Khati village is the uppermost settlement of the Pindar Valley in Uttarakhand, beyond which a path heads up towards the Pindari Glacier
Khati village is the uppermost settlement of the Pindar Valley in Uttarakhand, beyond which a path heads up towards the Pindari Glacier © Amar Grover

Strolling high above the valley floor, I heard the distinctive and faintly melancholic cry of an eagle. It was clear yet oddly tinny. My guide, Bhuppi Takuli, caught my puzzled look. “Mobile phone,” he chuckled, cradling it to his ear. Even in the far-flung Indian Himalaya, remoteness is being diluted. I took consolation from his ringtone being the call of a crested serpent eagle. “It’s my favourite bird,” he added. It became my favourite ringtone too, and one to which I grew accustomed over the following week.

I had come to walk in the upper reaches of the Saryu and Pindar valleys in the Kumaon region of Uttarakhand. Bordered by Nepal to the east and Tibet to the north, Kumaon’s warm and fecund valleys cradle hundreds of villages where life’s rhythms endure largely unchanged. Yet what sets Saryu and Pindar apart is not merely proximity to great Himalayan peaks and glaciers but their embracing of a sustainable tourism model developed by an organisation called Village Ways.

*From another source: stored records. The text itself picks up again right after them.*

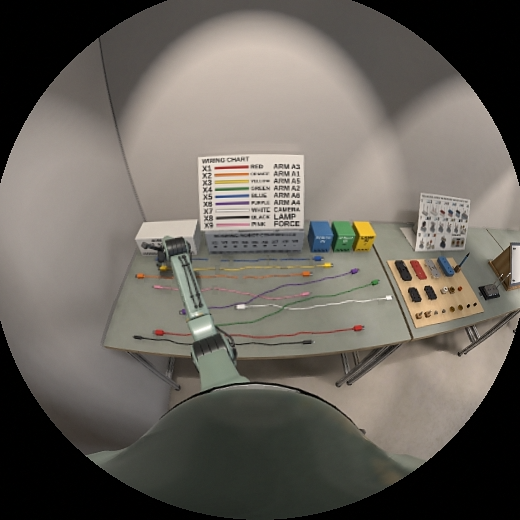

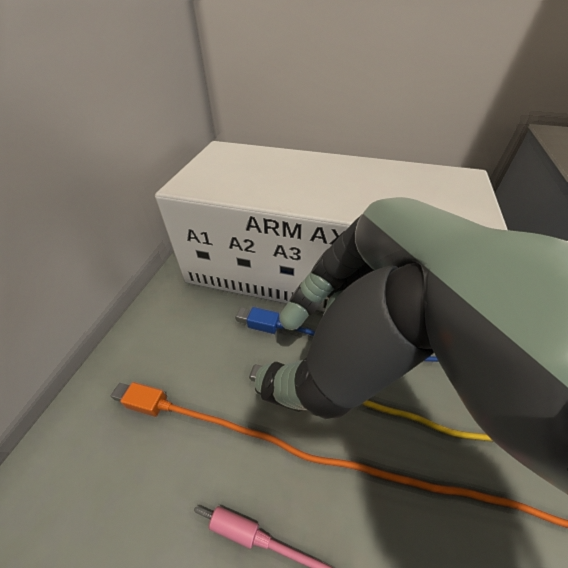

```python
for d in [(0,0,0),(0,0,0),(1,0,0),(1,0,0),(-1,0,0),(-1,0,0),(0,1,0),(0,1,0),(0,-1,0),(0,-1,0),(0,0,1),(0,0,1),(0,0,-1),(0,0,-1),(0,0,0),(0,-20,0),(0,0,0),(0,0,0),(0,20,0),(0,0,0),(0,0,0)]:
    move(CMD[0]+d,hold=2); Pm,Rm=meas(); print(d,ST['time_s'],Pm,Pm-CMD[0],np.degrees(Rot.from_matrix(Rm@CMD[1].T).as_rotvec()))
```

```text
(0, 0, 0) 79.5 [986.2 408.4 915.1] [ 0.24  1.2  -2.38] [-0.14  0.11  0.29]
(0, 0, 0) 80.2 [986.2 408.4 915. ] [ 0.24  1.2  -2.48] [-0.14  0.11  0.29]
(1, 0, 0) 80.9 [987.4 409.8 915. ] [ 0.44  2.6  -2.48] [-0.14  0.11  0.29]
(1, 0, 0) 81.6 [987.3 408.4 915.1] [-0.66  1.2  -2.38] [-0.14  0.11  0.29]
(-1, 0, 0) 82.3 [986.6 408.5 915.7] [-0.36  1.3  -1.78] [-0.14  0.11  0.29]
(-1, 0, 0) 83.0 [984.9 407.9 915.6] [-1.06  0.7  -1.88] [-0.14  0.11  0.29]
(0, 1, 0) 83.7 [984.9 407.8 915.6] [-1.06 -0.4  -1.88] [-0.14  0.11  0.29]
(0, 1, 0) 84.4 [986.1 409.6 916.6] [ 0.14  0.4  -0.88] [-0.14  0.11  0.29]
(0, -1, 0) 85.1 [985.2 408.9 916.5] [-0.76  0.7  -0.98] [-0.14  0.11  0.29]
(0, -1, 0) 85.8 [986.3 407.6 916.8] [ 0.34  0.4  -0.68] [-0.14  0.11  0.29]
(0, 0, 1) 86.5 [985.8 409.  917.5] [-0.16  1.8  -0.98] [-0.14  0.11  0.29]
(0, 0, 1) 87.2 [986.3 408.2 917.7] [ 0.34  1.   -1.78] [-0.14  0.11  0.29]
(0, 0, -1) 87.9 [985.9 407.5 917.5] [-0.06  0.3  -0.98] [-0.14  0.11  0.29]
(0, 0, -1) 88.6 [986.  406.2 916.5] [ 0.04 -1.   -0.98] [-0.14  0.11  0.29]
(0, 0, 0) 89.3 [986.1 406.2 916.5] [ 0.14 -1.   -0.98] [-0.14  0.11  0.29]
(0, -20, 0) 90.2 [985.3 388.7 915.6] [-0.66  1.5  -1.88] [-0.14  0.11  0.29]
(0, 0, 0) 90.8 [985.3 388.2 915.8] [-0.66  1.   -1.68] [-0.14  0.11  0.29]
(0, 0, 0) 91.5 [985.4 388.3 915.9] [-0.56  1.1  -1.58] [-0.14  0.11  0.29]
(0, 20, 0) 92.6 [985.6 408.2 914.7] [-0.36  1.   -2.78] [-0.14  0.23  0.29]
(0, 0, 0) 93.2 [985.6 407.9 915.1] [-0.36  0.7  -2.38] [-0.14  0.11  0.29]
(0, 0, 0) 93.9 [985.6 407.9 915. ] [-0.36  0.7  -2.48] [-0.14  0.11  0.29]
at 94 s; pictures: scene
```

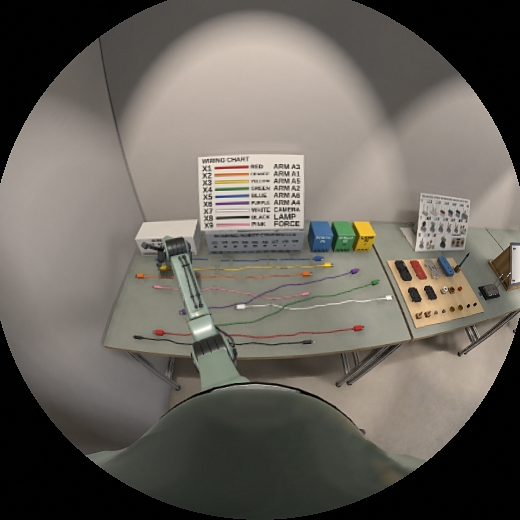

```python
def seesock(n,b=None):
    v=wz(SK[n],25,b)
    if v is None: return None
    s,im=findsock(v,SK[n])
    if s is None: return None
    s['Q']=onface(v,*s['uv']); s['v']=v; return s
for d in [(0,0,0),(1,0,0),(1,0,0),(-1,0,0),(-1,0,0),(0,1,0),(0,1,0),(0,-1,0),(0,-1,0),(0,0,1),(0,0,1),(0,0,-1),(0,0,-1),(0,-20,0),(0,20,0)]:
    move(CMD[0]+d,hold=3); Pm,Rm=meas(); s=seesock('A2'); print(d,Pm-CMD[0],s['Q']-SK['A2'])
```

Established in the nearby Binsar Sanctuary in 2006, Village Ways was the creation of a group of Indians and Britons connected with tourism and rural development, including Richard and Linda Hearn, founders of the tour operator Inntravel. The low-key, low-impact model they set up sees visitors walk between villages, guided by local residents and staying each night in village houses which have been adapted to become inns. Start-up funds were 40 per cent donation, 60 per cent loan, to be repaid once the tourists started to arrive. From the outset, the business has been owned by the local communities involved. Visitors enjoy a more immersive and rustic experience while their hosts gain much-needed income in a region offering little employment. It’s not luxurious but guests are heartily fed, well-informed and there’s always a hot shower.

It had been a long but exhilarating drive up from the plains. We tracked the Saryu Valley for hours as it weaved and narrowed, gradually drawing closer to Nanda Devi, India’s second-highest mountain. Finally, at the foot of a path that climbed steeply to the village of Supi, I left the car and was met by my guides, Takuli and Santosh Joshi. A porter grabbed my rucksack and off we went, arriving in Supi 15 minutes later.

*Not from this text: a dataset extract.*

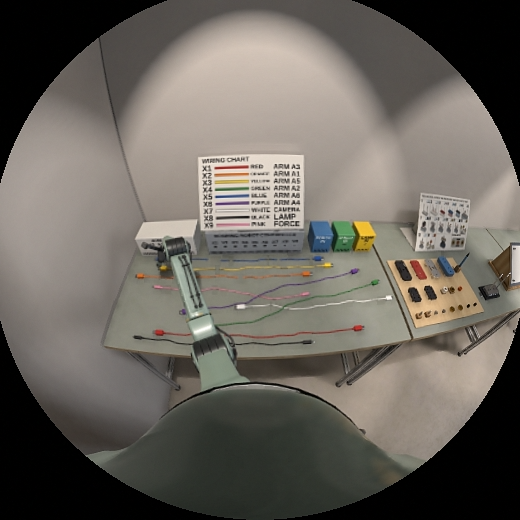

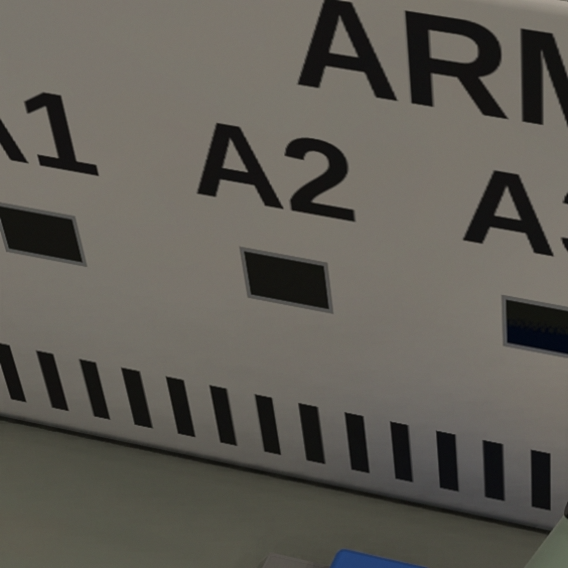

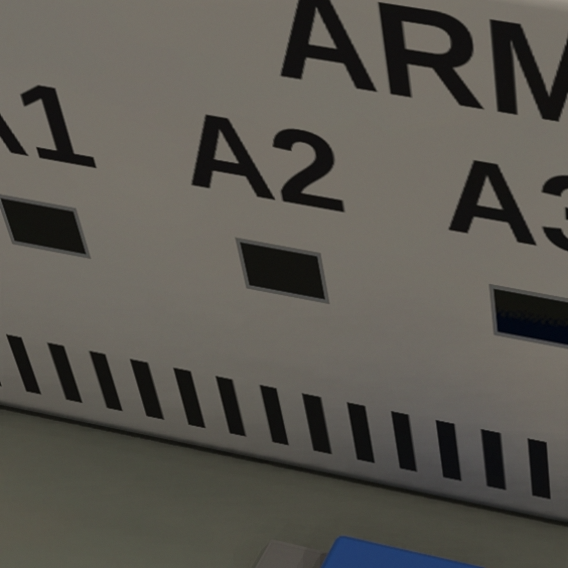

Like many Kumaoni villages, it is built on a parcel of land surrounded by terraced fields. Elongated whitewashed houses, or berklays, are usually home to one extended family, with separate sections having their own outside stairs and doorways. Supi’s charming inn was a typical berklay, its small rooms functional yet tidy. Manager Durga Singh shook my hand warmly and soon re-emerged with a plate of pakoras to devour on the flagstone terrace. I gazed up at the chisel-like profile of Nanda Kot jutting above the encircling hills, watching it fade from deep amber to faint mauve and then disappear altogether as night closed in.

Villagers rest beside a traditional elongated house, or berklay
Villagers rest beside a traditional elongated house, or berklay © Amar Grover

Dazzling morning sunshine quickly dissipated the sharp overnight chill. After an al fresco breakfast, I set off to explore the village. Chillis and grain lay drying in piles on flagstones. Women and babies warmed themselves in the sun. Children laughed at my size 11 boots. There was ample space and clean air, a kind of hardy wholesomeness about the place.

Heading off towards the next village on the itinerary, we passed watchful macaques that foraged for stray seeds in fields of winter wheat. The path contoured between terraces until we reached the foot of the so-called Thousand Steps. “I only ever counted 835,” admitted Joshi. Almost invisible until one reaches them, they were built to improve a short-cut which claws up a near-vertical hillside to reach the villages of Khal Jhuni and Jhuni.

The trail seemed to dangle over the valley. Himalayan griffons, the region’s largest birds, glided overhead. Having gained the ridge, the path levelled and curved into a side valley, heading through groves of oak and alder towards Khal Jhuni. We continued past the village’s junior school, its pupils well-dressed and scrubbed, and by lunchtime reached the next inn, at the hamlet of Gwara.

Our simple yet delicious meal – curried mustard leaves with tomatoes, potatoes and chapattis – had been prepared in Supi and we carried it in nesting tiffin tins. After a pot of strong tea, we set off again for an afternoon excursion farther up the Saryu valley.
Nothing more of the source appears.